The impact of deductions on claimants was detailed regularly in the submissions we received, with many calling for a pause or reduction as a measure to give people some extra breathing space during the cost of living crisis. We heard that repaying advances (particularly from the five-week wait) left many people struggling when they moved onto Universal Credit, and deductions for overpayments were often unclear and unexpected, some coming years after they were accrued. Repayments to the DWP are not subject to the same affordability assessments expected in consumer credit markets, and many families simply cannot afford these deductions from social security payments, which are already behind inflation. We recommend that, as during the pandemic, repayments should be paused and only restored gradually as the rate of inflation reduces, or when benefits have been uprated to reflect the current rate of inflation. If deductions aren’t paused, the Department must ensure that accessible and practical debt advice is available to those struggling. We also ask the Government to reconsider the Committee’s recommendations on deductions and debt in our 2020 ‘Universal Credit–the wait for a first payment’ report.

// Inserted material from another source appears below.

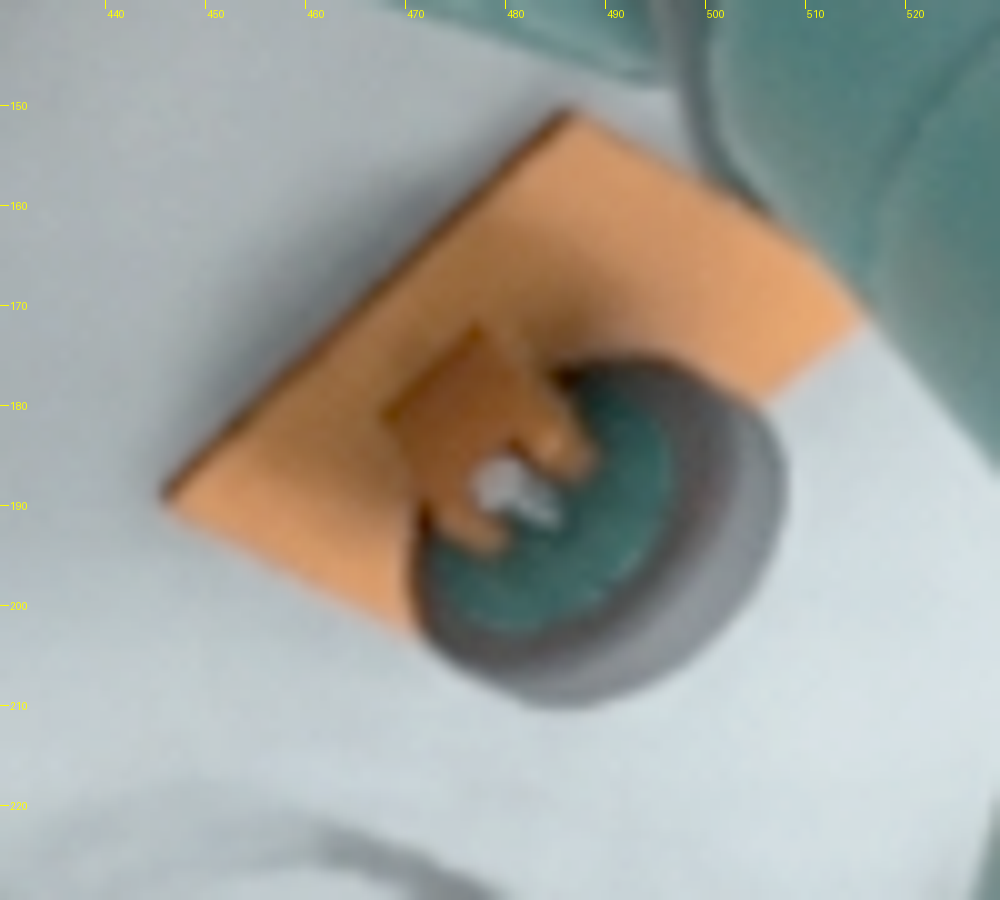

Many people who need Pension Credit don’t claim it. Increasingly it is an important way of ensuring older people have the support they need during this crisis. We welcome the recent steps the Government has taken to raise awareness and there are indications that this has resulted in an increase in claims. However, the Committee also heard that awareness raising can have limited impact unless it is targeted and sustained. We therefore recommend that the Department work with stakeholders to develop an evidence-based take-up strategy by the end of 2022. This should set out the actions that will be taken to deliver on this strategy over the next five years, with an annual update to the select committee on achievements to date and any amendments to the strategy.